Patient trust has been maintained in the location of services in non-traditional settings by ensuring that legal and regulatory frameworks remain stringent and that licensing and inspection maintains high quality standards. Both facilities and healthcare professionals require mandatory licensing and compliance, regardless of the setting, with the law and authorities enforcing strict ethical practices, including adherence to licensed expertise, prohibition of misleading advertising, and maintaining patient confidentiality.
A good example of this is with regard to legal requirements for non-surgical cosmetic procedures – a popular sector of healthcare services in MENA and one which is offered widely in retail, hotel, hospitality or similar non-hospital settings. Since 2019 in particular, the UAE has regulated providers of such interventions to a high standard, requiring practitioners to be specifically qualified and licensed to provide such services. This may be contrasted with the UK, which is still awaiting updated regulation in this area, even after considerable criticism of the quality and safety of some services has risen.

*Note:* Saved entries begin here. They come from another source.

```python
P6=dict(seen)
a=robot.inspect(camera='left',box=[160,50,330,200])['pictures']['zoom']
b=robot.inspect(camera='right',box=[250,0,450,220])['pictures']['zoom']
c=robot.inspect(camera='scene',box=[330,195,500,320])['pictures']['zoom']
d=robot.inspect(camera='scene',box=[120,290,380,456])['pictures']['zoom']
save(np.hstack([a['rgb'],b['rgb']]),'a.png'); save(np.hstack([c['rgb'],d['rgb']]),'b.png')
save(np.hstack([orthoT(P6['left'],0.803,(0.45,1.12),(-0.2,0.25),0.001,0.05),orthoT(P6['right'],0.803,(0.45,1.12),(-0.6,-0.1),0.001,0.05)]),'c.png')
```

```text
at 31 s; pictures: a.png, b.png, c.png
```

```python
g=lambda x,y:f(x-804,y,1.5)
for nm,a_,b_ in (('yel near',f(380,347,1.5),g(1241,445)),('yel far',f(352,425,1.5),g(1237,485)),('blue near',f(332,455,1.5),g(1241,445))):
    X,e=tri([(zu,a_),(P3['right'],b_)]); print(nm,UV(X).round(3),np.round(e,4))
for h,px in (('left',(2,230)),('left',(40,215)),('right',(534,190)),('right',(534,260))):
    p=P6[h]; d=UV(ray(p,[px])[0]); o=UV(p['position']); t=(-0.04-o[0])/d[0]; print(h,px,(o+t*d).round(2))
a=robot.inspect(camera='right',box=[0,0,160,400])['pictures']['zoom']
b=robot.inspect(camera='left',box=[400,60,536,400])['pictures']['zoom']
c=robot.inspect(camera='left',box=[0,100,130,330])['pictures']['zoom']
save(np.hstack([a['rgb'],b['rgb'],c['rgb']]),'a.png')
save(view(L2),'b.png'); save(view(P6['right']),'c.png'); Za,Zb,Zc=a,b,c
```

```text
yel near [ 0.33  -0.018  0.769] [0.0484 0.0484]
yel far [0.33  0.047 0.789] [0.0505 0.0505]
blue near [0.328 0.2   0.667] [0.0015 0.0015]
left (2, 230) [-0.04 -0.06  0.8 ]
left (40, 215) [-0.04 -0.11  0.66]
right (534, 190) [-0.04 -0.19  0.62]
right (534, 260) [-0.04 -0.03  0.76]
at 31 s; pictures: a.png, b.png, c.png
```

As the opportunities to re-centre healthcare services into the UK community continue to grow, we should look to take note of the leadership shown in this more mature market in MENA.
For people in the UK and Ireland, traditionally GP attention required a visit to a local health clinic or surgery. Medicine, and the offering that private healthcare provides however, has moved on considerably from that model, with healthcare offerings now found in many, what could be considered as, ‘non-traditional healthcare locations’.
John McEvoy of Duality Healthcare pointed to a number of examples including the recent move to the virtual/telemedicine model as a result of the Covid-19 pandemic, which is a forum many individuals in the UK and Ireland, pre-Covid, could not have imagined as the new ‘norm’ for engagement with their local physician. This is just the first of many changes that he can see coming down the line in healthcare across the UK and Ireland as the extreme pressures within the public system reach breaking point.
McEvoy said: “There are many examples and opportunities of how non-traditional healthcare locations can alleviate the pressures on the system. For instance, urgent care centres for patients to be seen out of a hospital setting can help reduce A&E numbers and waiting times. Waiting lists, often measured in months or even years, may be reduced by wider availability of mobile health clinics which provide not only GP services in the community, but also portable diagnostic equipment. There are opportunities to provide healthcare services in the retail setting that, aside from care quality, is a convenience which is one of the top factors contributing to patient treatment decisions.”